Wednesday, September 24, 2008

House asks for new ballot design


Source : The Jakarta Post

With the House of Representatives moving to adopt an open election system, the old design for ballot papers will no longer be appropriate, a lawmaker says.

Member of the House's Commission II on legal affairs, Ferry Mursyidan Baldan, asked the General Elections Commission to produce new ballot papers which will encourage voters to choose candidates, rather than political parties.

"What we need is the sense of voting for legislative candidates. Choosing political parties means we only maintain the closed election system," Ferry said, as quoted by Antara after a hearing with KPU members and the home affairs minister on the design of ballot papers. The hearing was conducted behind closed doors.

Article 176 of the 2008 election law says a ballot paper is considered valid if a voter marks the name, number or political party column of the paper.

If the voter marks the party column, the vote goes to the political party and will be pooled to determine the number of legislative seats it secures. If the candidate's column is marked, the vote goes to the legislative aspirant. He or she will automatically win a seat if they secure at least 30 percent of the bench-mark votes. The rest of the House seats will be allocated to political parties, in accordance with the volume of votes cast per party.

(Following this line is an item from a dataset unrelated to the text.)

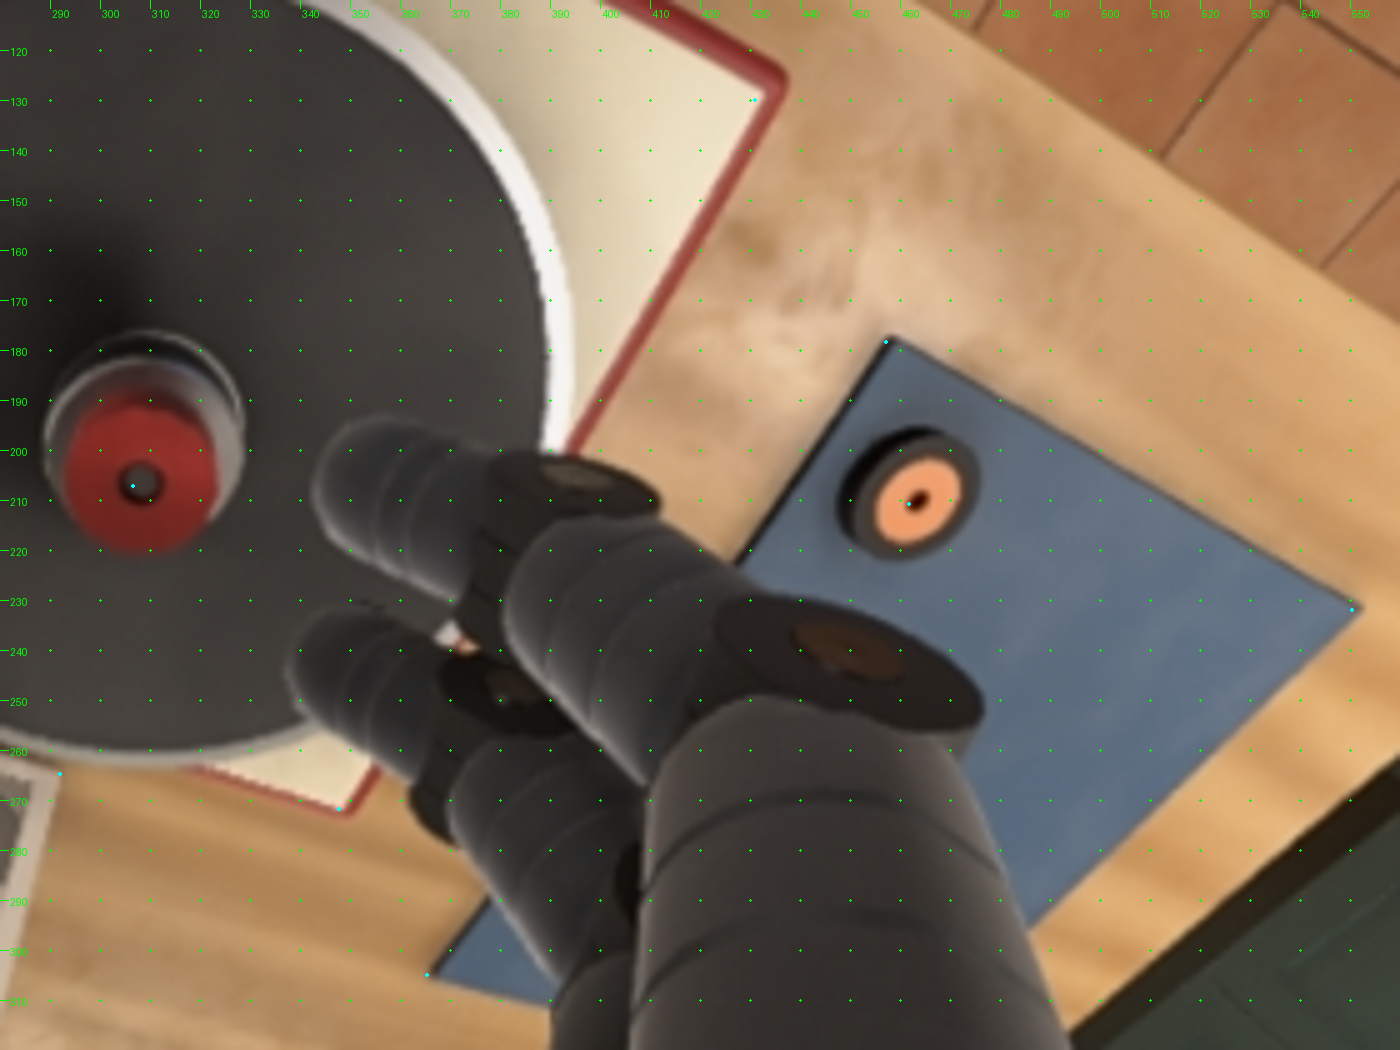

Major factions at the House plan to revise the election law to change the current closed election system to an open election system, for the sake of fairness. The turn-around comes amid political parties' attempts to regain public trust after a number of lawmakers have been implicated in corruption cases.

The Executive director of the Center for Electoral Reform (Cetro) Hadar Navis Gumay concurred with Ferry, saying the KPU should encourage voters to select candidates rather than parties.

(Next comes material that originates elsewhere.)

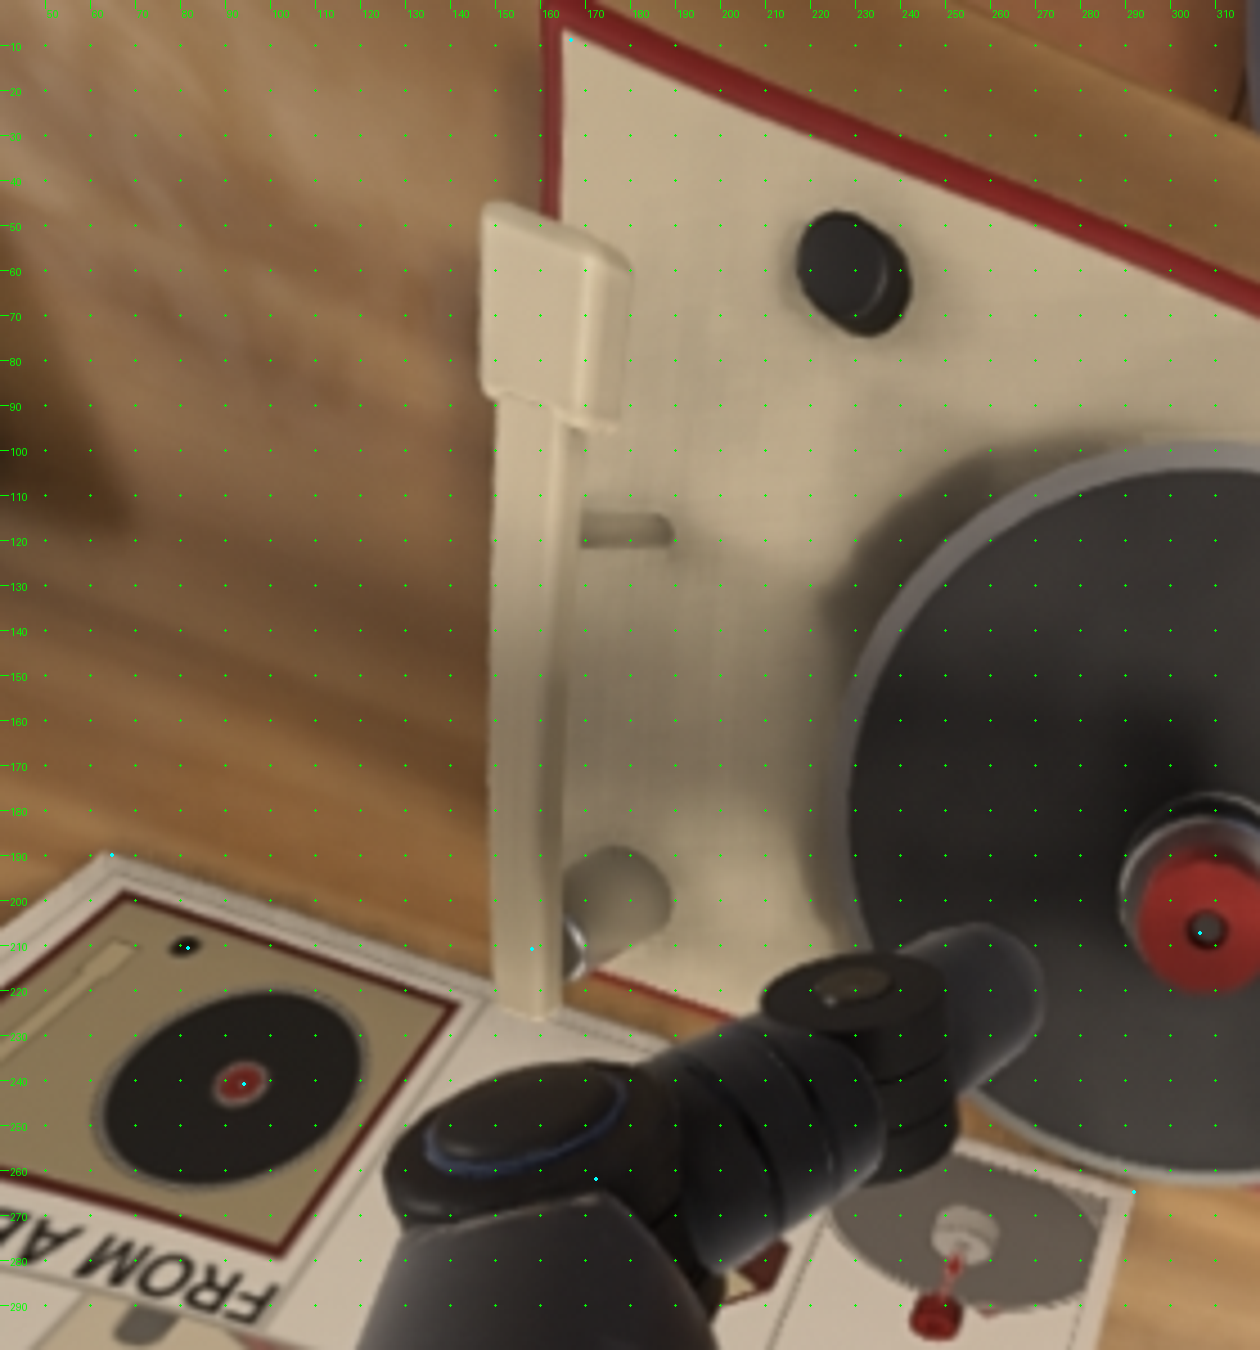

He said general elections should be held to select peoples' representatives, rather than party representatives.

"If we decide to apply an open election system, voters will choose candidates. Therefore the ballot papers must be designed to enable voters to mark candidates and their numbers," Hadar said.

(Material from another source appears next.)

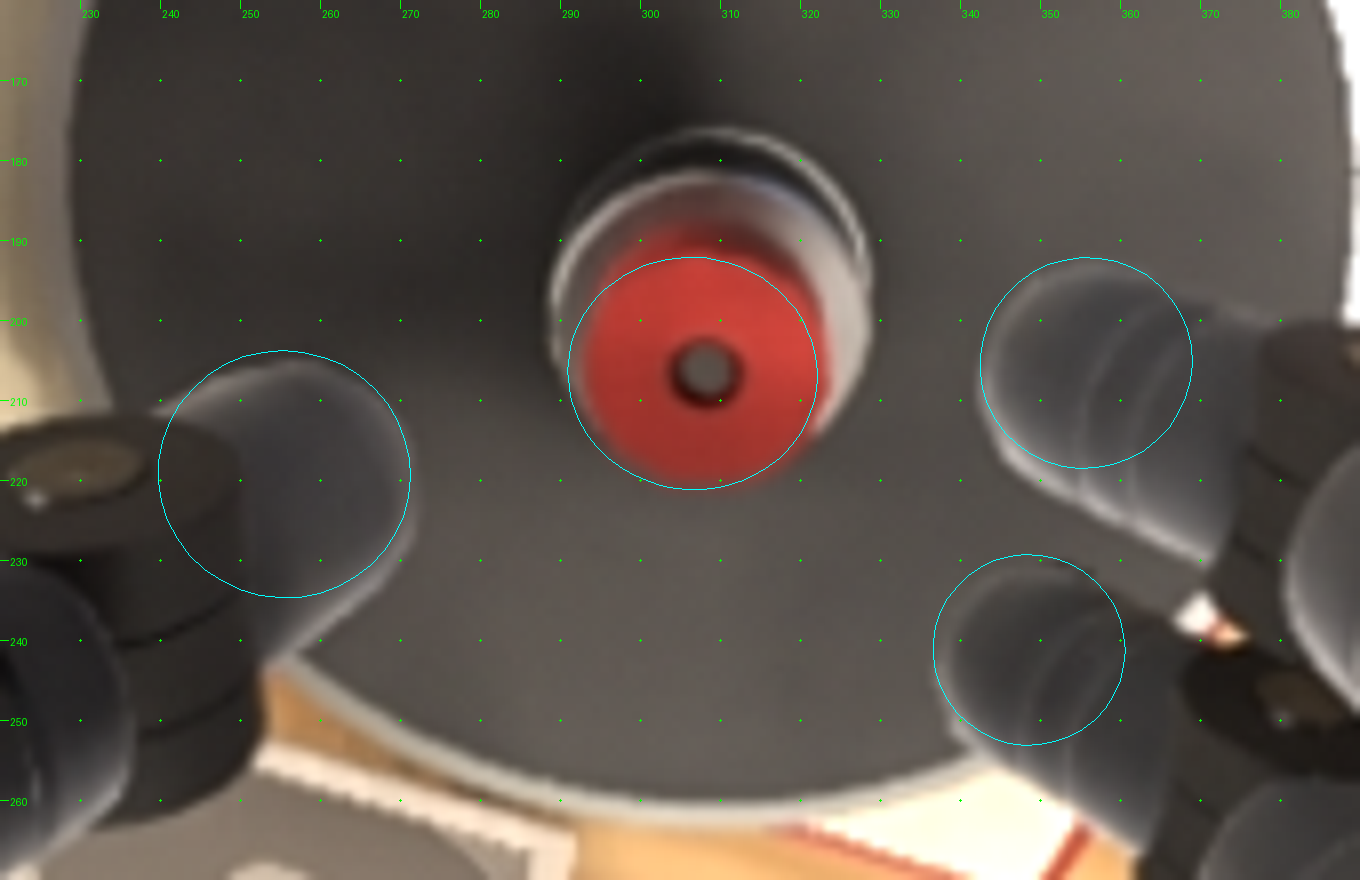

KPU member Andi Nurpati said the KPU had prepared three designs for ballot paper for the 2009 elections.

"We are seeking advice from the House and the government as to which design is considered to be the best. The final say, however, is with us," Nurpati said.

The KPU and the House are also deliberating the ballot markings. In previous elections, voters perforated ballot papers. Public support has increased for the KPU to ask voters to tick the ballot paper.